Les tribunaux suprêmes de l’Angleterre siègent dans un édifice attenant à la maison du parlement, et où ils occupent des salles qui se succèdent les unes aux autres au nord de Westminster-hall. Ainsi que nous l’avons indiqué, ils se divisent en deux branches, les cours de droit commun, common law, et les cours d’équité[1]. Les cours de droit commun sont au nombre de trois : la cour du banc de la reine (court of queen’s bench), la cour des plaids communs (court of common pleas), et la cour de l’échiquier (court of exchequer). Dans les doux premières, les juges portent le nom de justices ; dans la dernière, ils prennent le titre de barons. Autrefois, durant l’enfance de la société anglaise, les fonctions judiciaires n’étaient point séparées de l’autorité royale.
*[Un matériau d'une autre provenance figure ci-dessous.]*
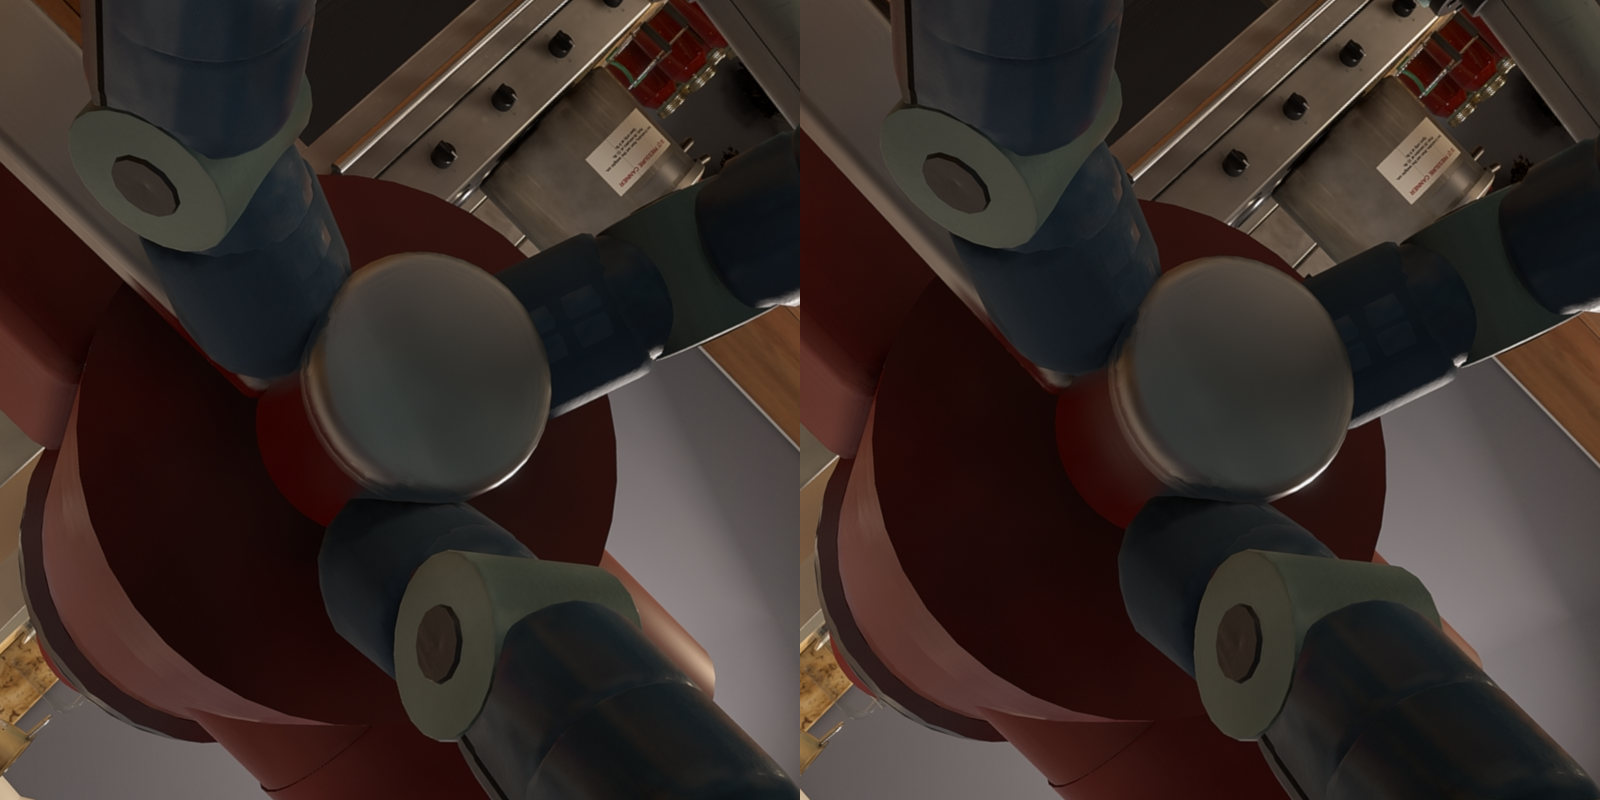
L’aula regis se tenait dans le palais du monarque. La cour du banc de la reine (ou du roi) est celle où aujourd’hui même se conserve le mieux la trace de cette ancienne confusion des pouvoirs. Le souverain est censé y assister en personne, et les writs (lettres de comparution adressées aux témoins) portent que l’affaire sera entendue coram rege ipso. En dépit de cette fiction et de ces formes surannées, le droit de rendre la justice se montre profondément distinct de la prérogative

  1. Pour qu’on saisisse bien la valeur de cette distinction, il est utile de rappeler que les anciens tribunaux anglais se croyaient tenus d’obéir strictement à la lettre de la loi commune, même dans les cas où celle-ci blessait le sentiment de la justice. Eu pareille circonstance, la partie lésée en appelait volontiers au chancelier du roi, qui, intervenant au nom de la couronne, modifiait le jugement. Plus tard fut instituée la cour de chancellerie, qui devait tempérer la loi par l’équité, c’est-à-dire par les principes éternels du droit et les inspirations de la conscience humaine. Aujourd’hui pourtant ces distinctions se trouvent à peu près effacées dans la pratique.